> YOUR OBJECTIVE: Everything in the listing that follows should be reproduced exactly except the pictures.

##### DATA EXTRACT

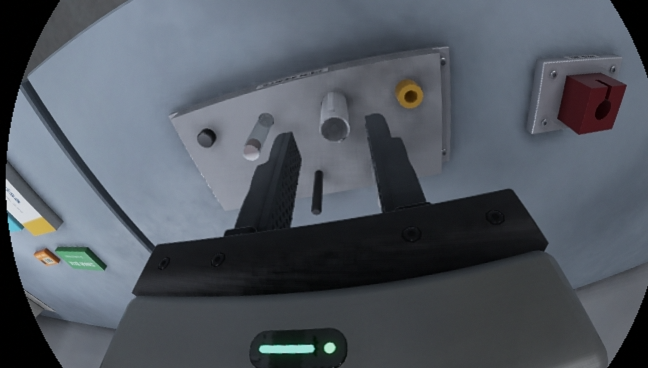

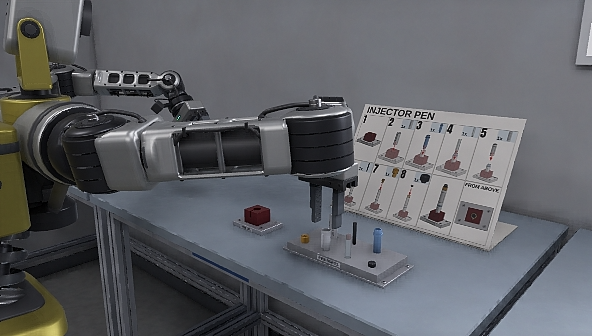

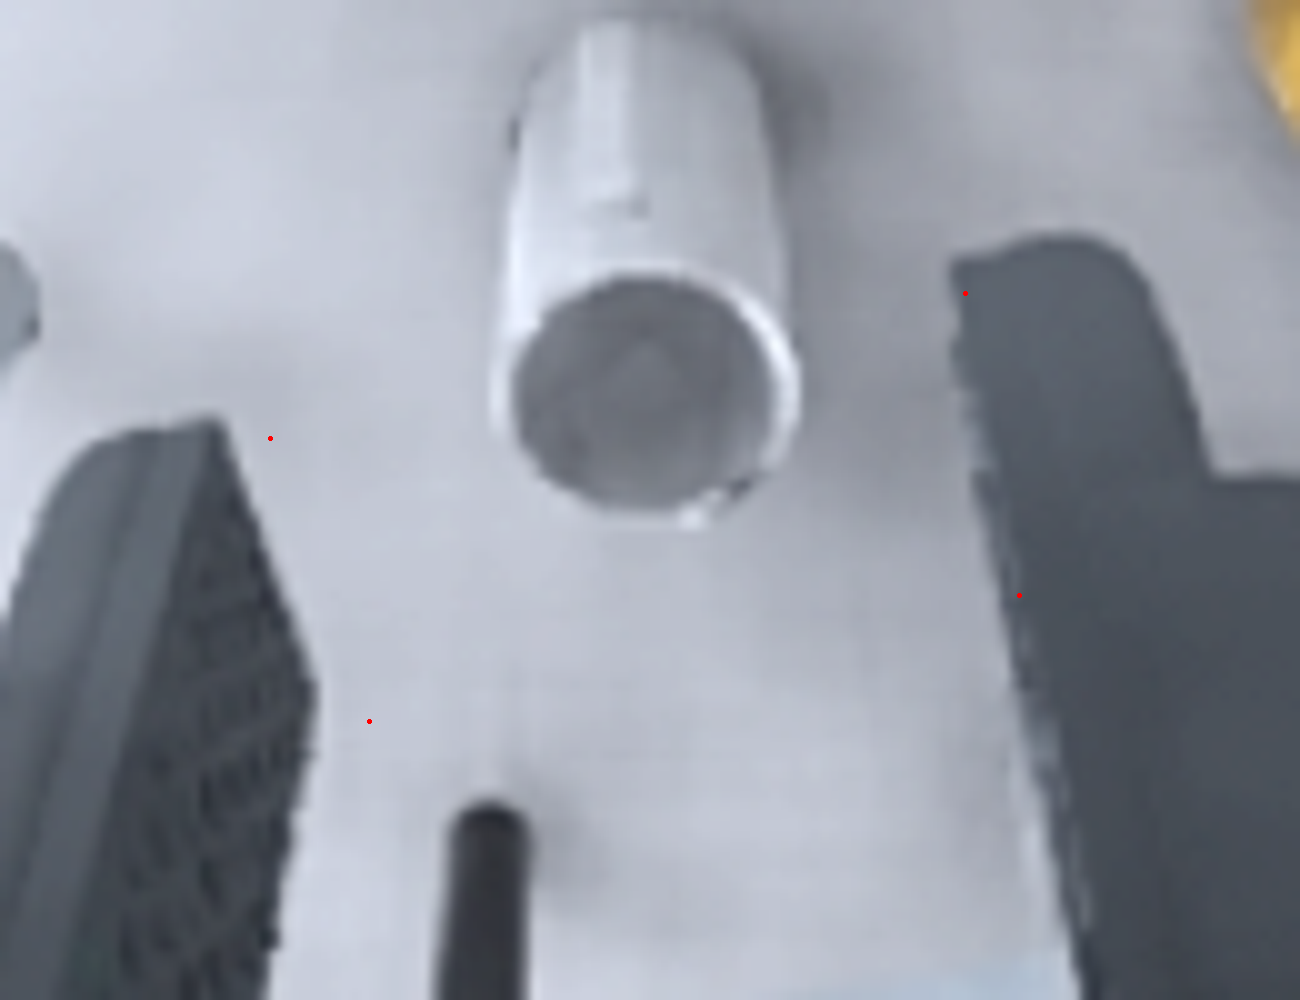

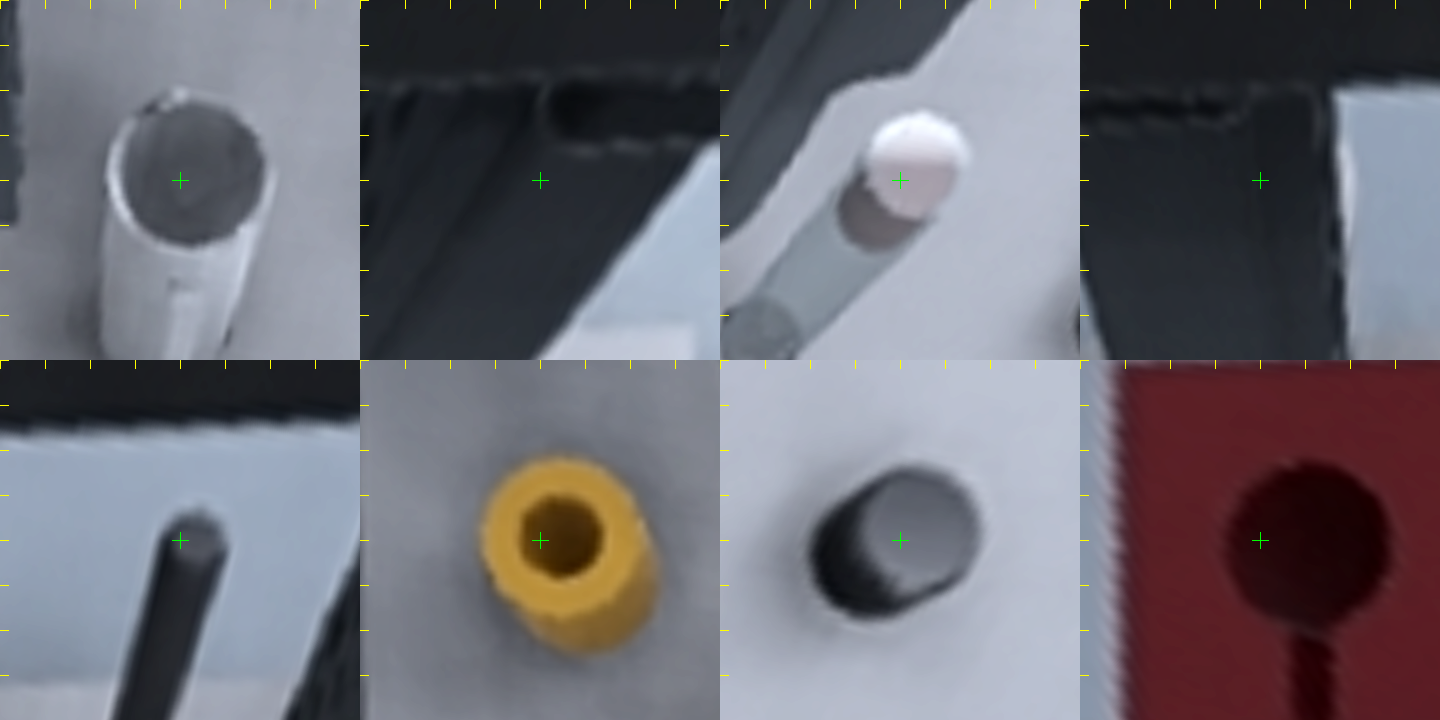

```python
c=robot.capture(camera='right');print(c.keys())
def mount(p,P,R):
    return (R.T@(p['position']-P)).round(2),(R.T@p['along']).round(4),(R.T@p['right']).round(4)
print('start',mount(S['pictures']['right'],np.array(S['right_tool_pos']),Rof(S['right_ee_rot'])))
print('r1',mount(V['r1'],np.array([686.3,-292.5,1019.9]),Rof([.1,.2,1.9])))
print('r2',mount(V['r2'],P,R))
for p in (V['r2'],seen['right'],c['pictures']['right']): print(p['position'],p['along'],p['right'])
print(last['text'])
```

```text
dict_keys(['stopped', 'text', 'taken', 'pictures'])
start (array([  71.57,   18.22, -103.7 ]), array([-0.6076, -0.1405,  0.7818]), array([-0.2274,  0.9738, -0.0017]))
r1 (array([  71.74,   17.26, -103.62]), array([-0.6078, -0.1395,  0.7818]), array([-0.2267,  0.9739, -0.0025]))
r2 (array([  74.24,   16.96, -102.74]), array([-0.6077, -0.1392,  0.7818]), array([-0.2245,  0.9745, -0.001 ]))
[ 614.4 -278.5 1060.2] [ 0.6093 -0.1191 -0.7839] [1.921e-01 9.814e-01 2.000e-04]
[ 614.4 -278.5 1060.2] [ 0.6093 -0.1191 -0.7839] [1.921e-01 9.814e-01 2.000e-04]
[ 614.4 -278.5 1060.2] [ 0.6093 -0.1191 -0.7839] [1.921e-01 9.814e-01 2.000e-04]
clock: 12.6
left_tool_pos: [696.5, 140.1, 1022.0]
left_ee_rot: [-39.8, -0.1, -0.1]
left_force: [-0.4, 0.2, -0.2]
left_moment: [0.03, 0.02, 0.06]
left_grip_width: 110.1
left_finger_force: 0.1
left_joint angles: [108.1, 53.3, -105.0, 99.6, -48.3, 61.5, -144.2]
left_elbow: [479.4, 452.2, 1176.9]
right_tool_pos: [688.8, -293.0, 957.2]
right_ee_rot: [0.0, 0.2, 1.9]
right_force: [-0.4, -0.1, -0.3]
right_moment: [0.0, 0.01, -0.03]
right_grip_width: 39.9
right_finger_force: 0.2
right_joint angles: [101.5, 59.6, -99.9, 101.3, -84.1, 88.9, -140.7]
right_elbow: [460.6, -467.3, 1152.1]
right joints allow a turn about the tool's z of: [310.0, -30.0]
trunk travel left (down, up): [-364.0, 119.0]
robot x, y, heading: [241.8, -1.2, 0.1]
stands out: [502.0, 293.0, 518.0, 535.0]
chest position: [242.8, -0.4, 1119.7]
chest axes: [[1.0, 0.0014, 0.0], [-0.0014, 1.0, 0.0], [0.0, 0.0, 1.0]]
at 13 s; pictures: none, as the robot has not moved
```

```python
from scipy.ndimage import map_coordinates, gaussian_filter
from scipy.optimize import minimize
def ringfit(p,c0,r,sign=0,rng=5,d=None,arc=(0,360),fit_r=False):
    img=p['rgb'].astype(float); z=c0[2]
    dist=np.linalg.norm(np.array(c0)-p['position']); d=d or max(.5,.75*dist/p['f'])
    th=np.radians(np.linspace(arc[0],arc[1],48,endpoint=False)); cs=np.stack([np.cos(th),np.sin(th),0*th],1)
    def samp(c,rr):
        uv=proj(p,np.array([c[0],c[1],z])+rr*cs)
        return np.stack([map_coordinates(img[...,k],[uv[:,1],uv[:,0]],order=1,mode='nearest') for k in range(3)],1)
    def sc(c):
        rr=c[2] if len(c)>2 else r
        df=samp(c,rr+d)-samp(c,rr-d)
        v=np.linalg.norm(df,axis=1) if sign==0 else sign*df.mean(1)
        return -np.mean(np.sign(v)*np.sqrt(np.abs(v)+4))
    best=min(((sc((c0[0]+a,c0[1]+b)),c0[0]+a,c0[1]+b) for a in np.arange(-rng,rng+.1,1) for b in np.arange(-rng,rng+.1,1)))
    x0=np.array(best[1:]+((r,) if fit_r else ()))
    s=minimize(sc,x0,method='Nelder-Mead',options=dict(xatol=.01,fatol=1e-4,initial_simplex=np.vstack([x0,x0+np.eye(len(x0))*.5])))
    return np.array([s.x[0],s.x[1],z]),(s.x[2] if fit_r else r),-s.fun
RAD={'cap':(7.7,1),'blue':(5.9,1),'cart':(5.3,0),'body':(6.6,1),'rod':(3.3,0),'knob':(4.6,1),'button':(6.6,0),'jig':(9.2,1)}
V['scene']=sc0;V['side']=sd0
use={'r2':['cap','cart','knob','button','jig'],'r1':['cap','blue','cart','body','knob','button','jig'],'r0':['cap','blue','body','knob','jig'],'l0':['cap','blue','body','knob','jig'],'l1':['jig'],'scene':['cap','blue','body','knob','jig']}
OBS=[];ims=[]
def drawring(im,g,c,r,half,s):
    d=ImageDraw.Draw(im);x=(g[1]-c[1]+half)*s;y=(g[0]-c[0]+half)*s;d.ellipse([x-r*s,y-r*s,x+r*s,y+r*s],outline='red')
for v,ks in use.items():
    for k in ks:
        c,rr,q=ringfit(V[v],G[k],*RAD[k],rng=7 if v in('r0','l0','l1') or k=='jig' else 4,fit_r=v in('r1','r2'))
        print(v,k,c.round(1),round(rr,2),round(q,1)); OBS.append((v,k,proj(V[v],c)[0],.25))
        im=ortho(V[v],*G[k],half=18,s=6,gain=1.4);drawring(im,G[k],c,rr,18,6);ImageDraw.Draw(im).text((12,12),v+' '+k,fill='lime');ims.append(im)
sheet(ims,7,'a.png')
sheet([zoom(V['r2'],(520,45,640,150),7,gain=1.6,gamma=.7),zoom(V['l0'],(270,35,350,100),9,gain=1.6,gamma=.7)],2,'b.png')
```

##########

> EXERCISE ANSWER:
```python
c=robot.capture(camera='right');print(c.keys())
def mount(p,P,R):
    return (R.T@(p['position']-P)).round(2),(R.T@p['along']).round(4),(R.T@p['right']).round(4)
print('start',mount(S['pictures']['right'],np.array(S['right_tool_pos']),Rof(S['right_ee_rot'])))
print('r1',mount(V['r1'],np.array([686.3,-292.5,1019.9]),Rof([.1,.2,1.9])))
print('r2',mount(V['r2'],P,R))
for p in (V['r2'],seen['right'],c['pictures']['right']): print(p['position'],p['along'],p['right'])
print(last['text'])
```

```text
dict_keys(['stopped', 'text', 'taken', 'pictures'])
start (array([  71.57,   18.22, -103.7 ]), array([-0.6076, -0.1405,  0.7818]), array([-0.2274,  0.9738, -0.0017]))
r1 (array([  71.74,   17.26, -103.62]), array([-0.6078, -0.1395,  0.7818]), array([-0.2267,  0.9739, -0.0025]))
r2 (array([  74.24,   16.96, -102.74]), array([-0.6077, -0.1392,  0.7818]), array([-0.2245,  0.9745, -0.001 ]))
[ 614.4 -278.5 1060.2] [ 0.6093 -0.1191 -0.7839] [1.921e-01 9.814e-01 2.000e-04]
[ 614.4 -278.5 1060.2] [ 0.6093 -0.1191 -0.7839] [1.921e-01 9.814e-01 2.000e-04]
[ 614.4 -278.5 1060.2] [ 0.6093 -0.1191 -0.7839] [1.921e-01 9.814e-01 2.000e-04]
clock: 12.6
left_tool_pos: [696.5, 140.1, 1022.0]
left_ee_rot: [-39.8, -0.1, -0.1]
left_force: [-0.4, 0.2, -0.2]
left_moment: [0.03, 0.02, 0.06]
left_grip_width: 110.1
left_finger_force: 0.1
left_joint angles: [108.1, 53.3, -105.0, 99.6, -48.3, 61.5, -144.2]
left_elbow: [479.4, 452.2, 1176.9]
right_tool_pos: [688.8, -293.0, 957.2]
right_ee_rot: [0.0, 0.2, 1.9]
right_force: [-0.4, -0.1, -0.3]
right_moment: [0.0, 0.01, -0.03]
right_grip_width: 39.9
right_finger_force: 0.2
right_joint angles: [101.5, 59.6, -99.9, 101.3, -84.1, 88.9, -140.7]
right_elbow: [460.6, -467.3, 1152.1]
right joints allow a turn about the tool's z of: [310.0, -30.0]
trunk travel left (down, up): [-364.0, 119.0]
robot x, y, heading: [241.8, -1.2, 0.1]
stands out: [502.0, 293.0, 518.0, 535.0]
chest position: [242.8, -0.4, 1119.7]
chest axes: [[1.0, 0.0014, 0.0], [-0.0014, 1.0, 0.0], [0.0, 0.0, 1.0]]
at 13 s; pictures: none, as the robot has not moved
```

```python
from scipy.ndimage import map_coordinates, gaussian_filter
from scipy.optimize import minimize
def ringfit(p,c0,r,sign=0,rng=5,d=None,arc=(0,360),fit_r=False):
    img=p['rgb'].astype(float); z=c0[2]
    dist=np.linalg.norm(np.array(c0)-p['position']); d=d or max(.5,.75*dist/p['f'])
    th=np.radians(np.linspace(arc[0],arc[1],48,endpoint=False)); cs=np.stack([np.cos(th),np.sin(th),0*th],1)
    def samp(c,rr):
        uv=proj(p,np.array([c[0],c[1],z])+rr*cs)
        return np.stack([map_coordinates(img[...,k],[uv[:,1],uv[:,0]],order=1,mode='nearest') for k in range(3)],1)
    def sc(c):
        rr=c[2] if len(c)>2 else r
        df=samp(c,rr+d)-samp(c,rr-d)
        v=np.linalg.norm(df,axis=1) if sign==0 else sign*df.mean(1)
        return -np.mean(np.sign(v)*np.sqrt(np.abs(v)+4))
    best=min(((sc((c0[0]+a,c0[1]+b)),c0[0]+a,c0[1]+b) for a in np.arange(-rng,rng+.1,1) for b in np.arange(-rng,rng+.1,1)))
    x0=np.array(best[1:]+((r,) if fit_r else ()))
    s=minimize(sc,x0,method='Nelder-Mead',options=dict(xatol=.01,fatol=1e-4,initial_simplex=np.vstack([x0,x0+np.eye(len(x0))*.5])))
    return np.array([s.x[0],s.x[1],z]),(s.x[2] if fit_r else r),-s.fun
RAD={'cap':(7.7,1),'blue':(5.9,1),'cart':(5.3,0),'body':(6.6,1),'rod':(3.3,0),'knob':(4.6,1),'button':(6.6,0),'jig':(9.2,1)}
V['scene']=sc0;V['side']=sd0
use={'r2':['cap','cart','knob','button','jig'],'r1':['cap','blue','cart','body','knob','button','jig'],'r0':['cap','blue','body','knob','jig'],'l0':['cap','blue','body','knob','jig'],'l1':['jig'],'scene':['cap','blue','body','knob','jig']}
OBS=[];ims=[]
def drawring(im,g,c,r,half,s):
    d=ImageDraw.Draw(im);x=(g[1]-c[1]+half)*s;y=(g[0]-c[0]+half)*s;d.ellipse([x-r*s,y-r*s,x+r*s,y+r*s],outline='red')
for v,ks in use.items():
    for k in ks:
        c,rr,q=ringfit(V[v],G[k],*RAD[k],rng=7 if v in('r0','l0','l1') or k=='jig' else 4,fit_r=v in('r1','r2'))
        print(v,k,c.round(1),round(rr,2),round(q,1)); OBS.append((v,k,proj(V[v],c)[0],.25))
        im=ortho(V[v],*G[k],half=18,s=6,gain=1.4);drawring(im,G[k],c,rr,18,6);ImageDraw.Draw(im).text((12,12),v+' '+k,fill='lime');ims.append(im)
sheet(ims,7,'a.png')
sheet([zoom(V['r2'],(520,45,640,150),7,gain=1.6,gamma=.7),zoom(V['l0'],(270,35,350,100),9,gain=1.6,gamma=.7)],2,'b.png')
```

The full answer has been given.